On Thursdays Don Giddens preaches a sermon broadcast on the Mormon station which has a hundred-square-mile listening area in southern Utah.

“I don’t preach to Christians,” Giddens said. “I preach for lost people and pray on the program for people to be saved and come into the church. Been doing that about eight months now, and it’s free time, 45 minutes. I play gospel music and teach through the New Testament for 18 minutes. Right now I’m in Ephesians.”

For fun on their Friday day off, the Giddenses often go to Wal-Mart in nearby (by Utah standards) Cortez, Colo. — two hours away. “We’re a heartbreak away from Texas,” said Giddens, whose six children and nine grandchildren live in Texas. “It kills you when your grandkids are way down yonder.”

Saturday is reserved for Blanding contacts and ministry-related chores. “I’m not a mechanic but I have to fix everything,” Giddens said. “I recommend that all seminaries have mechanics as a required class.”

When they arrived in Blanding in 1998, the Giddenses had no contacts, no people known as Southern Baptists. By 2000, the average weekly attendance at all services and Bible studies was 93.

“We love the people here,” Giddens said. “We’re reaching who we can reach. This is a mission field. None of these little towns have ever had a Baptist church in them, and the people? I’d call ’em responsive. They’re receptive. Just that they let their children go means a lot.”

Like her husband, Minnie Giddens sees the difference Christ makes in a child’s life.

“When we first start working with them they’re pretty unruly,” she said. “They don’t accept you at first. But then as you’re around them and you realize they’re beginning to trust you a bit and as they learn a little more about the Bible, especially when they accept the Lord, that’s the greatest blessing.
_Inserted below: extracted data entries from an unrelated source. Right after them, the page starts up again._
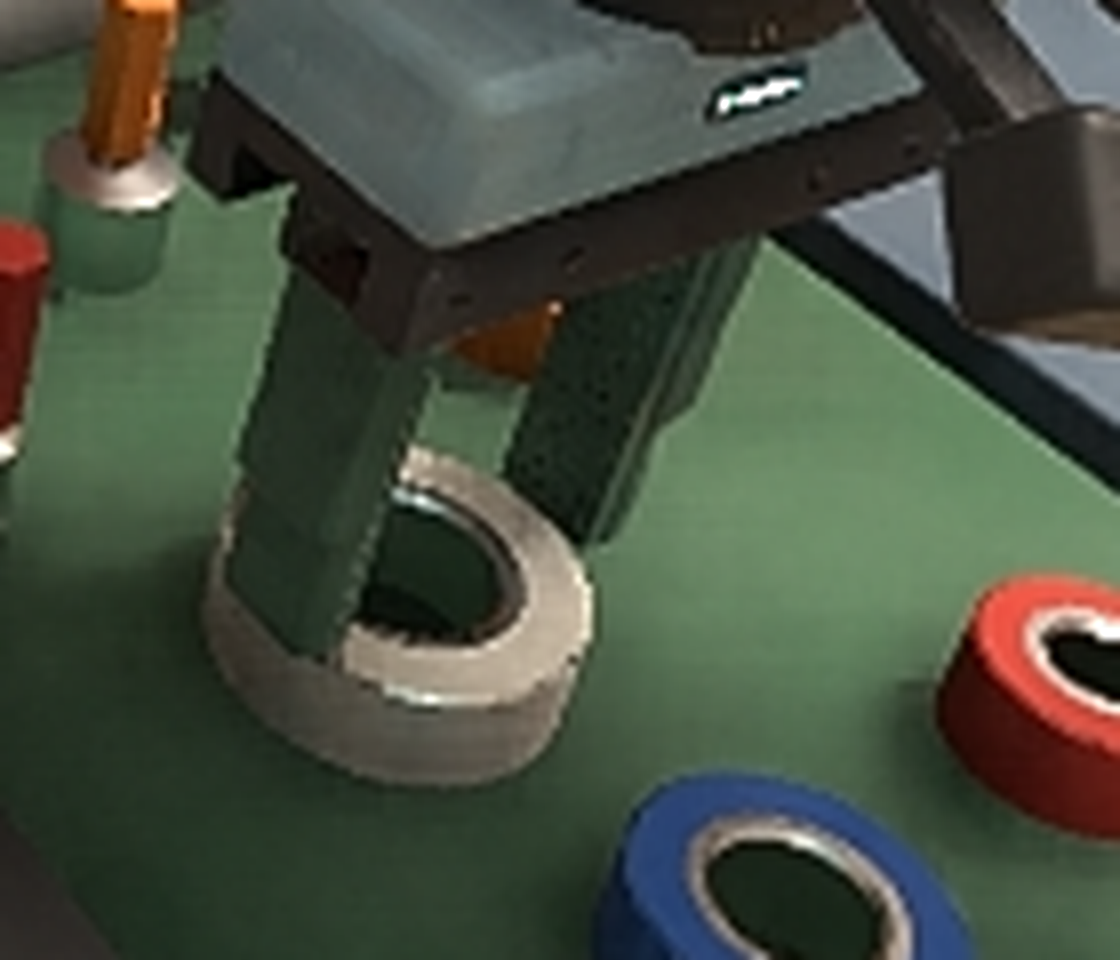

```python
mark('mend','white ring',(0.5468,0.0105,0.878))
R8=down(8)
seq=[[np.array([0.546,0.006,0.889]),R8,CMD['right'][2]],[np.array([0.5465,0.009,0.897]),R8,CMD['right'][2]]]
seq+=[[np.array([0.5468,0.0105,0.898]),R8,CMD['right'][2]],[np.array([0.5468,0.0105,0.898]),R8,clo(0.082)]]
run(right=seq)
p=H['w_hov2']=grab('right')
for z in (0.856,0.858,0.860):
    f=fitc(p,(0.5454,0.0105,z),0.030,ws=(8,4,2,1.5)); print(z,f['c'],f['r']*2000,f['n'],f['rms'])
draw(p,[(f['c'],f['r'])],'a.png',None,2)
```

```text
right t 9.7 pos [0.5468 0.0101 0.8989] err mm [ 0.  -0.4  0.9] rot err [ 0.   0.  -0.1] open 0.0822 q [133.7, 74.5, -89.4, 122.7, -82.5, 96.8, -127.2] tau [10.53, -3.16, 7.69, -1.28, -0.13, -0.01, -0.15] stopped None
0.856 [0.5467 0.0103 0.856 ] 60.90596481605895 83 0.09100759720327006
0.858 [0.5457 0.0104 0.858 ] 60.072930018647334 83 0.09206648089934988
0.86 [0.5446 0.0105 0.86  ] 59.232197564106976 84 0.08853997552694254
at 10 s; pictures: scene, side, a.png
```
Some in Blanding we’ve had for a year and you can tell a lot of difference in their attitude and how they behave and the questions they ask.”

CP Missions makes that difference possible, Don Giddens said. “We wouldn’t be here if it were not for churches giving to missions. People are being led to the Lord because of the Cooperative Program and the giving spirit God gives to his people.”